The current Lake Tahoe TMDL (1) quantifies the source and amount of fine sediment and nutrient loading from a variety of activities and land-uses within the major categories of urban watershed, forest upland, atmospheric deposition, stream channel/shoreline erosion and groundwater; (2) uses the customized LCM to link pollutant reduction loading to lake response; and (3) develops the framework for an implementation plan to achieve an annual average Secchi depth of 29.7 m, as required by existing water quality standards (Roberts and Reuter 2007). This is a positive response for lake restoration. Sewage disposal to Lake Tahoe was halted in 1972. In the case of occurrence of low DO concentration in the hypolimnion, the possibility of installation of an aeration/oxygenation system should be investigated.

Conclusions and suggestions

The GFDL CM2.1 model shows that northern California air temperature is expected to increase by approximately 1.5 and 4.5°C at the end of 2034 and 2099, respectively, relative to 1961–1990. The model also indicates that net longwave radiation will increase by 3–11% during fall to winter at Lake Tahoe. The combination of both these factors will warm Lake Tahoe at a rate of approximately 0.015°C per year. Lake warming is associated with increased thermal stability at a rate of approximately 0.39 KJ m−2 per year. A review of the literature shows that lakes and reservoirs around the World are warming up because of global warming and climate change. Rising air temperatures account for only part of the recent warming of lakes. Other climate variables, such as changes in longwave radiation and wind speed, are also causes of lake warming. Lake warming has led to increased lake stability and resistance to deep mixing. It was shown that, at current rates of climate change, Lake Tahoe will stop deep mixing after 2019. However, this change depends on the future rate and magnitude of climate change. Reduced mixing in the lake may have significant adverse impacts on lake ecosystems. The possible scenarios are summarized as follows.

  1. 1.

    Reduced mixing in the lake helps retain fine particles in the epilimnion and may decrease penetration of solar radiation into the deep lake. This may contribute to a permanent stratification state.

  2. 2.

    Reduced mixing may limit the flow of DO to the bottom of the lake. Thus, continued influx of increasing pollutants may cause hypoxia at the sediment surface in deep water, triggering the release of soluble phosphorus.

  3. 3.

    Existing lake water quality problems may be exacerbated due to continuous lake water warming. Increasing temperature accelerates reaction rates. Decreased redox potential caused by low DO availability affects many equilibrium reactions. Such changes result in changes in lake dynamics in terms of nutrient cycling and primary productivity.

  4. 4.

    Future rates of lake warming depend on the rate and magnitude of climate change as well as on the success of on-going efforts to reduce the anthropogenic flux of nutrients to the lake.

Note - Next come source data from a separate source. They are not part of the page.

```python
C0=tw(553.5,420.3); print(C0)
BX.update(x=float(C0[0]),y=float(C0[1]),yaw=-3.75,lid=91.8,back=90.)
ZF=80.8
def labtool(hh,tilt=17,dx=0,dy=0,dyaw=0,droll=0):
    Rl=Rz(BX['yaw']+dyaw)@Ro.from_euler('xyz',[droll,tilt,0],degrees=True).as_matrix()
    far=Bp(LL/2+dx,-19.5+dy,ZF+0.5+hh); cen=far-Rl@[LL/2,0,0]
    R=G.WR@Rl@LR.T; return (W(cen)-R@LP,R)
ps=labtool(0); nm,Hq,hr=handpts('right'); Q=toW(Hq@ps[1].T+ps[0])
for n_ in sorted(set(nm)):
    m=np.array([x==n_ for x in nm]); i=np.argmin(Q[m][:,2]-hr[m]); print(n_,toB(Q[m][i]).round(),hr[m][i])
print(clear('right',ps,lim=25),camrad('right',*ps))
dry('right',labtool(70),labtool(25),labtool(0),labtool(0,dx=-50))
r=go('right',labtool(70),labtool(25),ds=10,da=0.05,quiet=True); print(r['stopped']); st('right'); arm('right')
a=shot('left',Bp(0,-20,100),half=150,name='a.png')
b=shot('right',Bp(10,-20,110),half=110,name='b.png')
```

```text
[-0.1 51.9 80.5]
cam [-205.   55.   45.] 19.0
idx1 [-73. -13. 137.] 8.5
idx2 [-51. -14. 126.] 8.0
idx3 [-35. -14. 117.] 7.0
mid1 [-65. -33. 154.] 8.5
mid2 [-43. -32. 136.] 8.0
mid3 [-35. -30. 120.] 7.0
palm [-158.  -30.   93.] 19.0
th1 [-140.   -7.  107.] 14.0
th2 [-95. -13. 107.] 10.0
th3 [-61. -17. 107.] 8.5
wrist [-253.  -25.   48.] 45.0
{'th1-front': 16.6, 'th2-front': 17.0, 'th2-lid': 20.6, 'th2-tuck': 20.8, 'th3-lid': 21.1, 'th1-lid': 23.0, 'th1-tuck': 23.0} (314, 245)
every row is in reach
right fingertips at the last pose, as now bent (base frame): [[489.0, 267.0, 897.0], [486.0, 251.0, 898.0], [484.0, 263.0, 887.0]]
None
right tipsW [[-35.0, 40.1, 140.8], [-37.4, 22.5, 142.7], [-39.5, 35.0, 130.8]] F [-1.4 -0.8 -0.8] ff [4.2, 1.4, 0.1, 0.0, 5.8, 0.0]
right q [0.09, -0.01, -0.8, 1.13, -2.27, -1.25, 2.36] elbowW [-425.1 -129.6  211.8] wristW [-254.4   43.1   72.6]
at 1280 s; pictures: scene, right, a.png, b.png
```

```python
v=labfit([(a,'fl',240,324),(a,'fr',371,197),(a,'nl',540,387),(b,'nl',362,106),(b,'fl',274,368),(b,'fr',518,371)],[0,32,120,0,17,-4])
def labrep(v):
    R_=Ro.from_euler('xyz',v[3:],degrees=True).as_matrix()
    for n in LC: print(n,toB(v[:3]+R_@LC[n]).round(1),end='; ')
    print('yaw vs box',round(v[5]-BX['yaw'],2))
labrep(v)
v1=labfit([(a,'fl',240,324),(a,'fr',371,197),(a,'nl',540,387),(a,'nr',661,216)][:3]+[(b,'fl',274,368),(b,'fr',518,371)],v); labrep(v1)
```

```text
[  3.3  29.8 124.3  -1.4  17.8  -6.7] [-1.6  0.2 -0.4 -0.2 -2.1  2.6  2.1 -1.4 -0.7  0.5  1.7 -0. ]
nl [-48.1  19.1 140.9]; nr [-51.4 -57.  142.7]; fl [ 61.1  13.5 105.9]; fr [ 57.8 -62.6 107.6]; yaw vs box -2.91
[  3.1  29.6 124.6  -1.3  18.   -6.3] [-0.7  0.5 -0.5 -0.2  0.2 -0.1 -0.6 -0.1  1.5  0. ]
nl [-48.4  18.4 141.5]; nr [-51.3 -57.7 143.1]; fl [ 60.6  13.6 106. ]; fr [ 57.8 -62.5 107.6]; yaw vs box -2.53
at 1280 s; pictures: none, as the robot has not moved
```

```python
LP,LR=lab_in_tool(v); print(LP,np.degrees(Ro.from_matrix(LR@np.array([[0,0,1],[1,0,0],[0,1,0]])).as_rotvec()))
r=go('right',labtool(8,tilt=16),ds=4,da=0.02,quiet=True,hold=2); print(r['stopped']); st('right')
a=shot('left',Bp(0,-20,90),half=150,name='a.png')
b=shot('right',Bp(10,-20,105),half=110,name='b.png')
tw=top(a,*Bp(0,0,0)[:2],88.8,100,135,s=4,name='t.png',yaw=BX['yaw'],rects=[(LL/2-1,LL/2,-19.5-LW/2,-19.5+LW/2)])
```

The results shown here are not predictions and/or estimations. Rather, they are possible future scenarios. The results and findings would change if the rate and magnitude of the meteorological variables differ from the assumptions made in this exercise. Since climate change is inevitable, current lake management strategies should be integrated with new approaches and methodologies that can handle issues on water quality problems due to climate change. Research and development on lakes should focus on methodologies and approaches that can also handle extreme uncertainty.